The Gull-billed Tern (Gelochelidon nilotica) is an uncommon to common resident along the Texas coastline with fewer birds present during the winter. They tend to stay within 50 miles of the coastline and the majority of records further inland are associated with tropical systems. Although they are predominantly a coastal species, they are frequently seen in the South Texas Brush Country and small populations have existed along the western Rio Grande Valley at Falcon Lake and Lake Casa Blanca.
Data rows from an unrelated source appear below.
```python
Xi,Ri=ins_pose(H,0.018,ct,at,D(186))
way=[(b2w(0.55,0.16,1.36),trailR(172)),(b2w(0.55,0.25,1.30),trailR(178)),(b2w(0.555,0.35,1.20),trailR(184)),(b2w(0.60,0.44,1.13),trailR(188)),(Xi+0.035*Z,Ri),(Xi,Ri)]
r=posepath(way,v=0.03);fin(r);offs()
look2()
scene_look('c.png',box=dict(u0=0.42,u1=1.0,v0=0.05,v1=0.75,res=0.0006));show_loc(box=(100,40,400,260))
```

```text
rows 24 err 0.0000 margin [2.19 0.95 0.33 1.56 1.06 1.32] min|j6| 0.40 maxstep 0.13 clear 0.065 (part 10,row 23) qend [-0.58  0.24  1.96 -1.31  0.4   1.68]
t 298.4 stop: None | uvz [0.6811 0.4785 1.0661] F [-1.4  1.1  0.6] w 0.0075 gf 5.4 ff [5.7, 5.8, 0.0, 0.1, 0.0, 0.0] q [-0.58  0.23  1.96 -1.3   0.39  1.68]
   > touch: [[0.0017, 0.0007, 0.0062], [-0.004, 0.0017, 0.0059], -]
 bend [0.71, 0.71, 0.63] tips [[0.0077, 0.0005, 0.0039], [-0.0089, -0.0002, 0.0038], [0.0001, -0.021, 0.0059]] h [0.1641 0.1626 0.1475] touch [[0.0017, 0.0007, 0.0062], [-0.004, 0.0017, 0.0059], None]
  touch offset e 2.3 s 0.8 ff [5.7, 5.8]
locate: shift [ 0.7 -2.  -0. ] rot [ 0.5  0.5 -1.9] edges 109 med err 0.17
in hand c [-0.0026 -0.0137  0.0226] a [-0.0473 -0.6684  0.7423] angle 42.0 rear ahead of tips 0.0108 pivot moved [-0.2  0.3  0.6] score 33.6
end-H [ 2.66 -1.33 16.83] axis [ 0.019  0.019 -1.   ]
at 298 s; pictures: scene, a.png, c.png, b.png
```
The Gull-billed Tern is a member of the Gulls, Terns, and Skimmers and comes from the Laridae Family which consists of thirty-nine tern species of which thirteen have been recorded in Texas. Terns tend to be smaller and more slender than gulls and have straight pointed bills. This medium-sized Gull-billed Tern is most easily separated from other terns by its thick black bill which resembles the bill size and shape of a gull (thus the name). They also have long black legs and during breeding season a dark black cap with dark trailing edges on the long winged primaries. Their short tail is slightly forked. A non-breeding adult lacks the black cap and has a gray eye-patch while the juvenile’s bill is not completely dark and has some plain grayish markings on the back and head. Their typical weight is 6 oz or 170 grams. Their call sounds like “kayWek” and the alarm call is a rapidly repeated “aah”.
Unlike most terns, the Gull-billed Tern has a broad diet and does not depend on fish. It commonly feeds on insects, small crabs, and other prey plucked from the water, mud flats, air, or even bushes. It is also known to eat small chicks of other tern species. Most terns feed by dive foraging into the water, but it is rare to see a Gull-billed Tern dive forage for food. Although mostly restricted to salt water habitats in North America, the Gull-billed Tern is found in a variety of fresh water habitats across Eurasia. The oldest recorded Gull-billed Tern lived to be at least 20 years old and was found in California.